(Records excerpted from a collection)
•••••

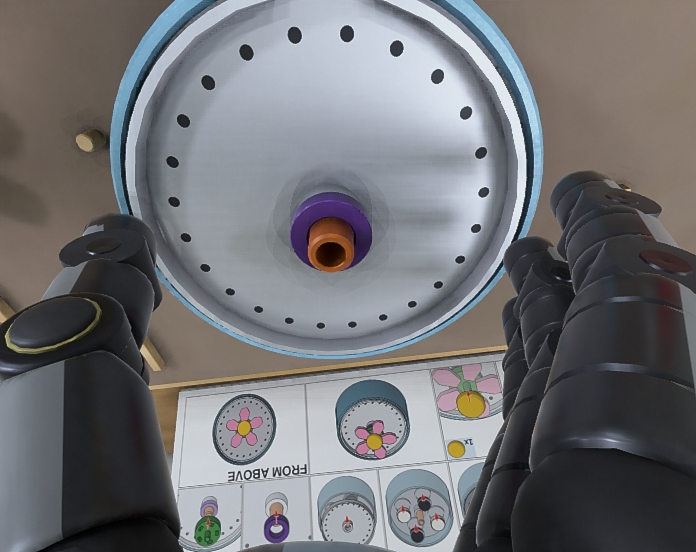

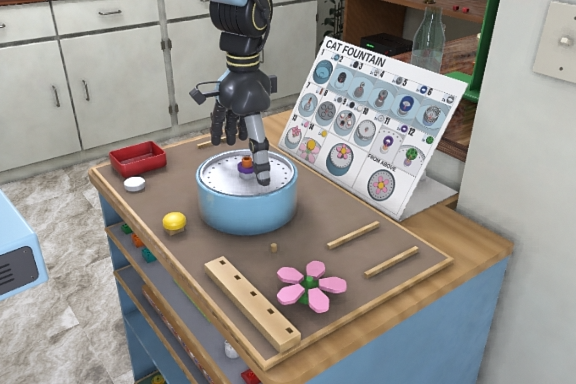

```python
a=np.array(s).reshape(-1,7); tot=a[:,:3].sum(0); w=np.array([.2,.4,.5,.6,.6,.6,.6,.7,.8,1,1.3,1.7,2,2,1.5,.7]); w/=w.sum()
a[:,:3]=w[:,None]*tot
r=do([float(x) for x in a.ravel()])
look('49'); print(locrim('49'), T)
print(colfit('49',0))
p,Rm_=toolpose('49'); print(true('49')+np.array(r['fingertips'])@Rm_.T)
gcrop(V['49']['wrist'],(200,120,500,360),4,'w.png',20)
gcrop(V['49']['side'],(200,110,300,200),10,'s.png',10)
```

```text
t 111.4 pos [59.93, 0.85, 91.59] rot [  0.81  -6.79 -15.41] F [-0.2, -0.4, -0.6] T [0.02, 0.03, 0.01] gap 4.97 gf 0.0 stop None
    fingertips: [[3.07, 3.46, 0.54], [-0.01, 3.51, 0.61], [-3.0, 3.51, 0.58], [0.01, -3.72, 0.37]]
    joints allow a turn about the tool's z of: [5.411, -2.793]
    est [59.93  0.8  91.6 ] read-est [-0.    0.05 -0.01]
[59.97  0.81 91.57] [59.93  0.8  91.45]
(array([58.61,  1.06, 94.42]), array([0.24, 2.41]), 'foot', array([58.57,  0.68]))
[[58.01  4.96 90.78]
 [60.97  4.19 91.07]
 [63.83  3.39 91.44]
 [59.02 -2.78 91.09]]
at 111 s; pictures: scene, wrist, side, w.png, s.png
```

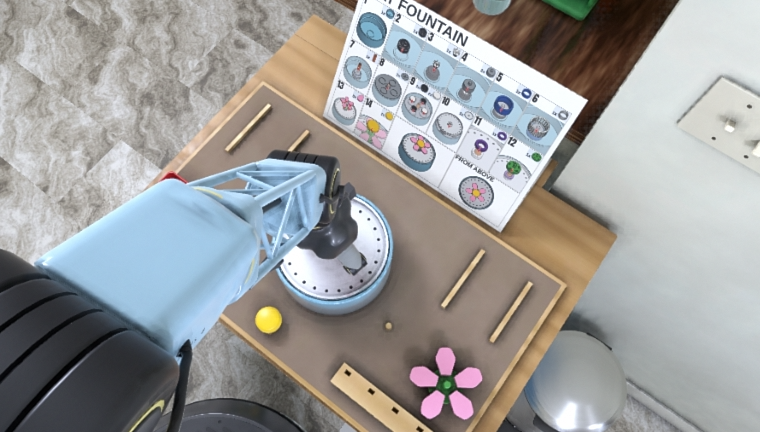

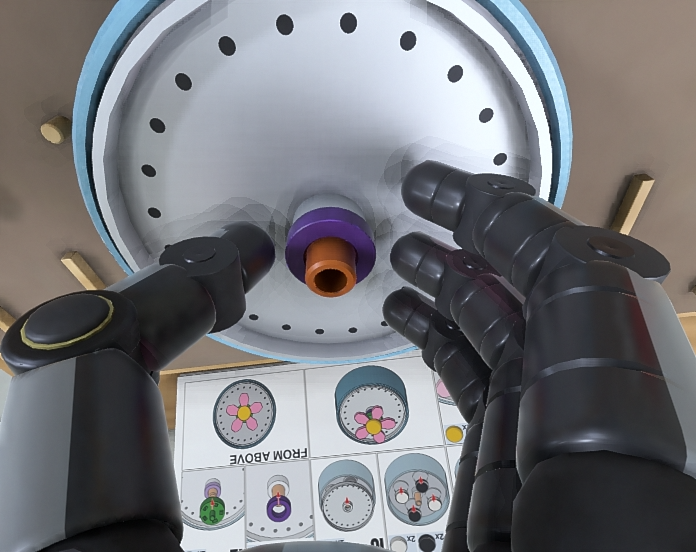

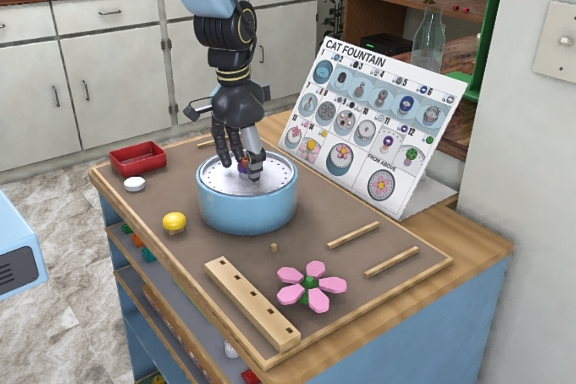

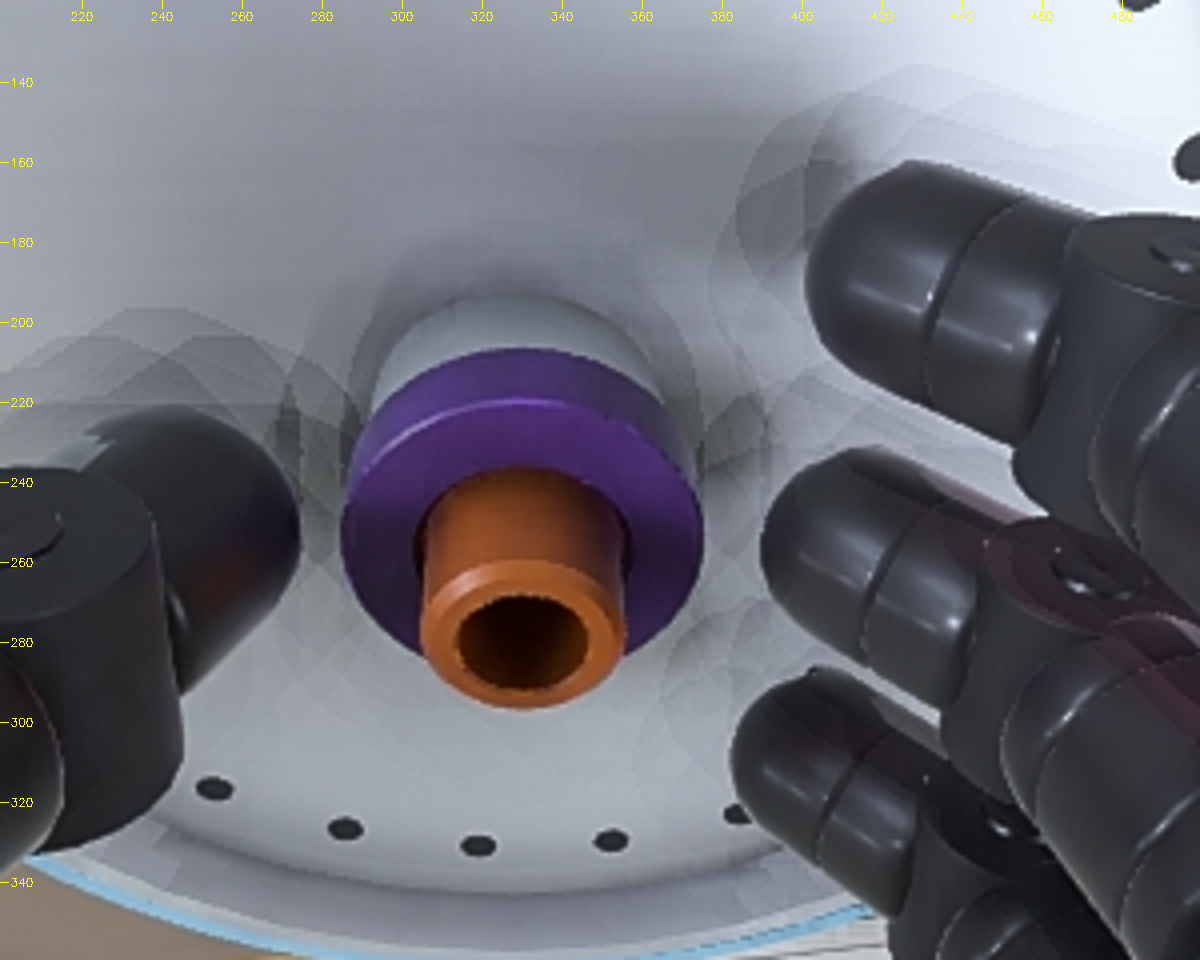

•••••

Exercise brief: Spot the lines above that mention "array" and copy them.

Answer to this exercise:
a=np.array(s).reshape(-1,7); tot=a[:,:3].sum(0); w=np.array([.2,.4,.5,.6,.6,.6,.6,.7,.8,1,1.3,1.7,2,2,1.5,.7]); w/=w.sum()
p,Rm_=toolpose('49'); print(true('49')+np.array(r['fingertips'])@Rm_.T)
(array([58.61,  1.06, 94.42]), array([0.24, 2.41]), 'foot', array([58.57,  0.68]))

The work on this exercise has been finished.